Она вытерла лицо. Рука у нее сильно дрожала. Глебов вытащил
из кармана носовой платок и промокнул ей сначала глаза, а потом ладошки. Они
были влажными и очень холодными.
– Я вернулась домой после разговора с тобой. Я ничего не
делала, просто сидела. Я часто сижу просто так. Я вообще дома совсем не такая,
как на людях.
– Так. И дальше что? Ты сидела дома, не такая, как на людях,
и что с тобой случилось?
Она посмотрела на него с некоторым укором.
– Ты шутишь?
– И не думаю даже.
– Он позвонил мне.
– Кто?
– Я не знаю. Я правда не знаю, Миша! Сначала мне показалось,
что это… он… тот, что горит в аду, понимаешь?
Глебов внимательно смотрел ей в лицо.
– Мне не нравится, что ты все время говоришь про ад, –
вымолвил он наконец, – давай лучше про рай.
– Он может быть только в аду, – повторила она упрямо. – Он
не может быть в раю.
– Твой муж?
Она кивнула. Глаза у нее потемнели.
– Он позвонил и сказал, что я осталась такой же сукой, какой
и была. Он сказал, что плохо меня воспитал. И если я не послушаюсь его и не
сделаю то, что он говорит, он меня убьет.
– Так. Что ты должна сделать?
– Сказать всем, что это я его убила! – Она стиснула Глебову
руки ледяными пальцами. – А я не убивала, понимаешь?! Я его не убивала!

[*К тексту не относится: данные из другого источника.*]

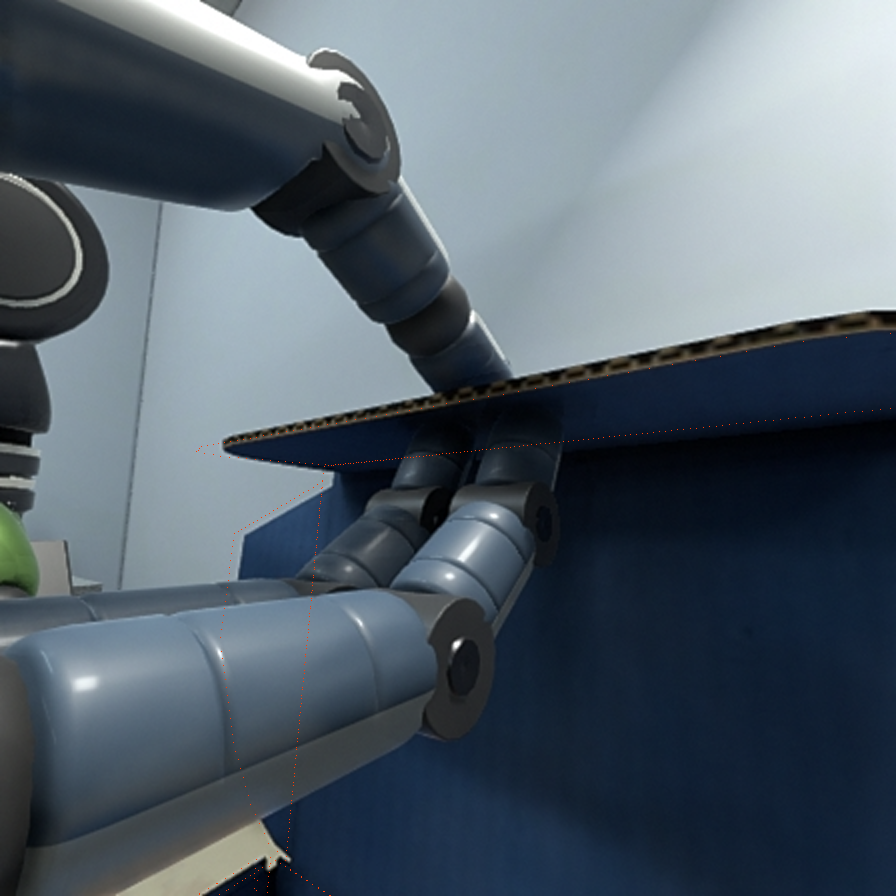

Глебов осторожно высвободил ладони, встал и походил по
кабинету. Остановился у нее за спиной и спросил осторожно:
– Света, а ты не принимаешь успокоительное?
Она стремительно оглянулась на него. Он отвел взгляд.
– Ты думаешь, у меня… галлюцинации?
– Не знаю.
– Я никогда не принимала никаких успокоительных, –
выговорила она четко. – Никогда и никаких!.. Я знаю, чем это может кончиться.
– Чем?
– Сумасшедшим домом, – опять отчеканила она. – Я не
принимала их не потому, что я такая сильная, а потому, что мне очень хотелось
его убить. А я знала, что, если меня отправят в сумасшедший дом, я никогда не
смогу с ним покончить! А мне так хотелось! Я жила для того, чтобы его пережить.
Я его пережила, и вот теперь кто-то звонит мне и говорит его голосом, что это я
убила! А я не убивала!..
У Глебова заболела голова.
Опять, в который раз, он пожалел, что ввязался в это дело!
В конце концов, она и впрямь может оказаться ненормальной! И
что он тогда станет делать?!
Ничего, сказал вдруг кто-то у него в голове. Ты будешь
продолжать делать то, что делаешь сейчас. Тебя все тянет спасать мир, но как-то
по мелочи, невразумительно. Ты разбираешь супружеские дрязги и вызволяешь из-за
решетки проворовавшихся мэров! Тоже неплохо, конечно, но попробуй, спаси эту
женщину, и, может быть, мир станет немного лучше. Не то что в нем не станет
супружеских ссор и проворовавшихся мэров, но в твоем, личном, мире все
изменится! Может быть, придет в равновесие, а может, и нет, но стоит
попробовать!
Лучше сделать и сожалеть, чем не сделать и сожалеть!
Глебов сверху посмотрел на ее разлетавшиеся волосы, на
сгорбленную спину, на стиснутые руки и черный топаз на тонком пальце.
– Он тебя… истязал?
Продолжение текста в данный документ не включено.